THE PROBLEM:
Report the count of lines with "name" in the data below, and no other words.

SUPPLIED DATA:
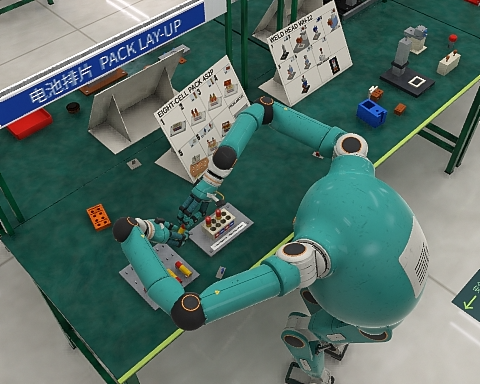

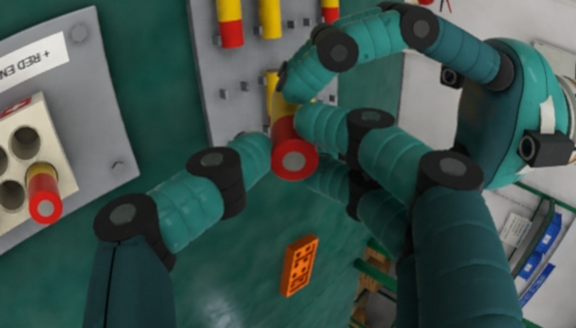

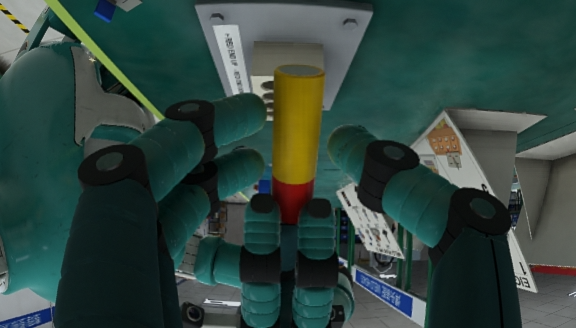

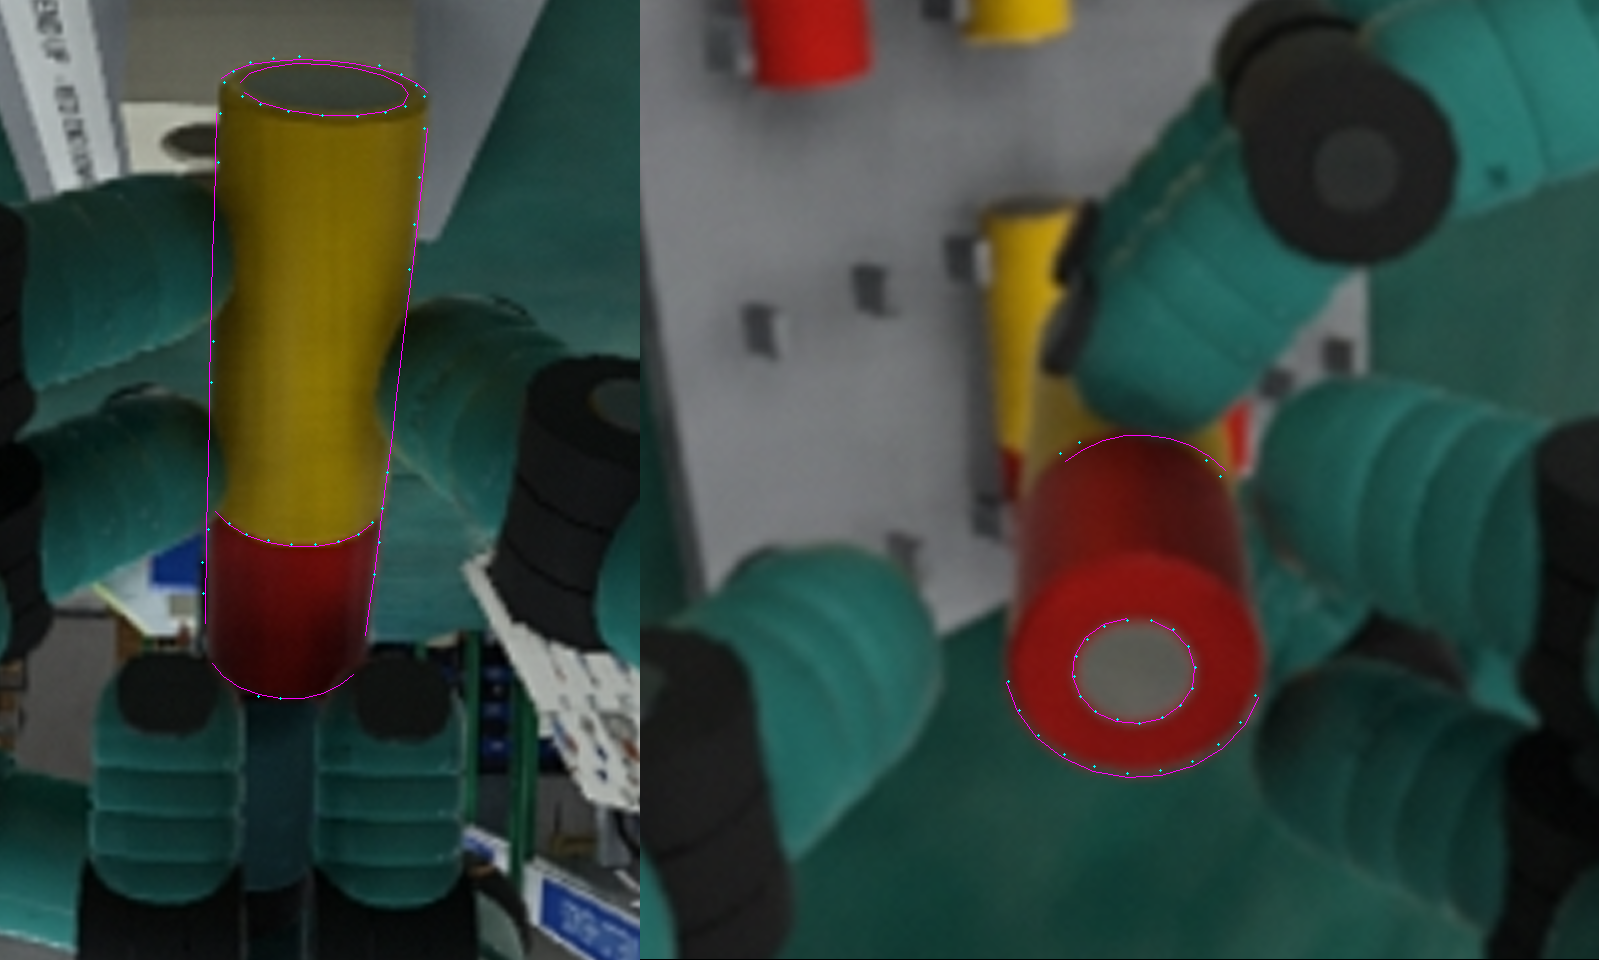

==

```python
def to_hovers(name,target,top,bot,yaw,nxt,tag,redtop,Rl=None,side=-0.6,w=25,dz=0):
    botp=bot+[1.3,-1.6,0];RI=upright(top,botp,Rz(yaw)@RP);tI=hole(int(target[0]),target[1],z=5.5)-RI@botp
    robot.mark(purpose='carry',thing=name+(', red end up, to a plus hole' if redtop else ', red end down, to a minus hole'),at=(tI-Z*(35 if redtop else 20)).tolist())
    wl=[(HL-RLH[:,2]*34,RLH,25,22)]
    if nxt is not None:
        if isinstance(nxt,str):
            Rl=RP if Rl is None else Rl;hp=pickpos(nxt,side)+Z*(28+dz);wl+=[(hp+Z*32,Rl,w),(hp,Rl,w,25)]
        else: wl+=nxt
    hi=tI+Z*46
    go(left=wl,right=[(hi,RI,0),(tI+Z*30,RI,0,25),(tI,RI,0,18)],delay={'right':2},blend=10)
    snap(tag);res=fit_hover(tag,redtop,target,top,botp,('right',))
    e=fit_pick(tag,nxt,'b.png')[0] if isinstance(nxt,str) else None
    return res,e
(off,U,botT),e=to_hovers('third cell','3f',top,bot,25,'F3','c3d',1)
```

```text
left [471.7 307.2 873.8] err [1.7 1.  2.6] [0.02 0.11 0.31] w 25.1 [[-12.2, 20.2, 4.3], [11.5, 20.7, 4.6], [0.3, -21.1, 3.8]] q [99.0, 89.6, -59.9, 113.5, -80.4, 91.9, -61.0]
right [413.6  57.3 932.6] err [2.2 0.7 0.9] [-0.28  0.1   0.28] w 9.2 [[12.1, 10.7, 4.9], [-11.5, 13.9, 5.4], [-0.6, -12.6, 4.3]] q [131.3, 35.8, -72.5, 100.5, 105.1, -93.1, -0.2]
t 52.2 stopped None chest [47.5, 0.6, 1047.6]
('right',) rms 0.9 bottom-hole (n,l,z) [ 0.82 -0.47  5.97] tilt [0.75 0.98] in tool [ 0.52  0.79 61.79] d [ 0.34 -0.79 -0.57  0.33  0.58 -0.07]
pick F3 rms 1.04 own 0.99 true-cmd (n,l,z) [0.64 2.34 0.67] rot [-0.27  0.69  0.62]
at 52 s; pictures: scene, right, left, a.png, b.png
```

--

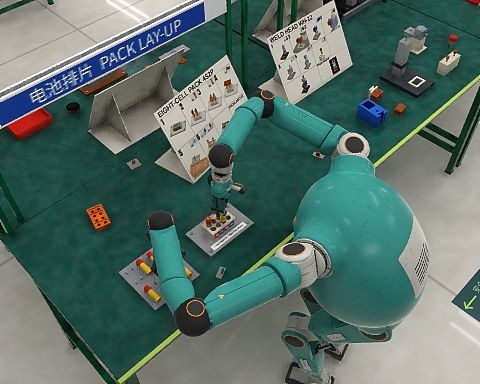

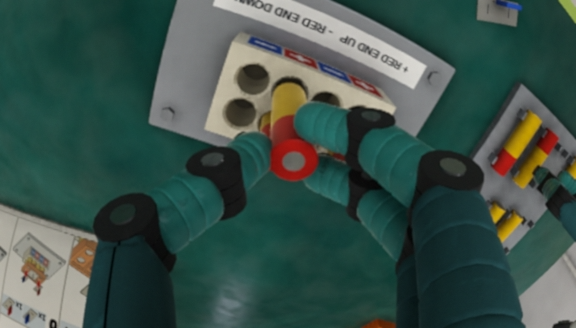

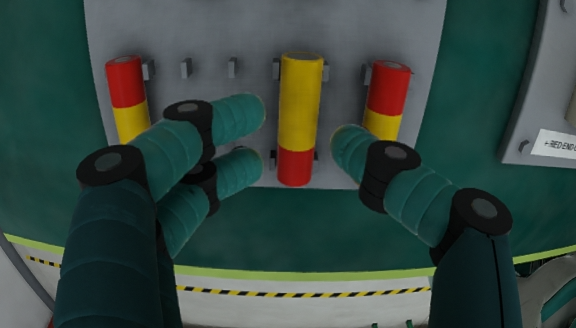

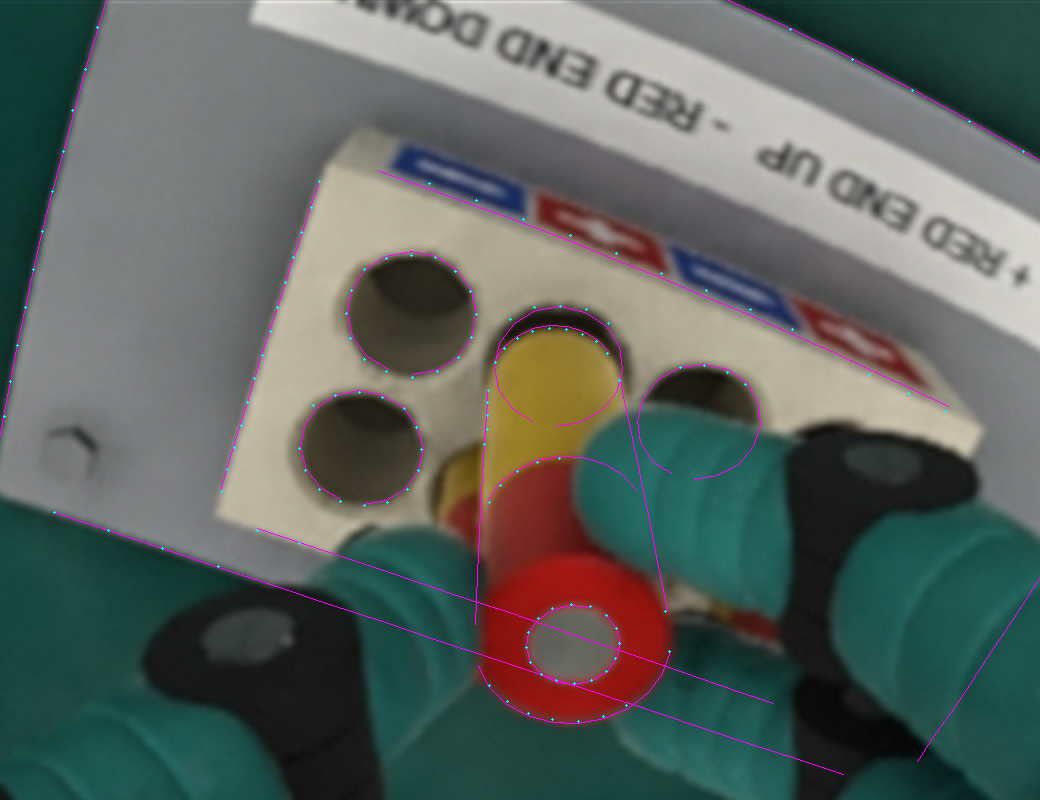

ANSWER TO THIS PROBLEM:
2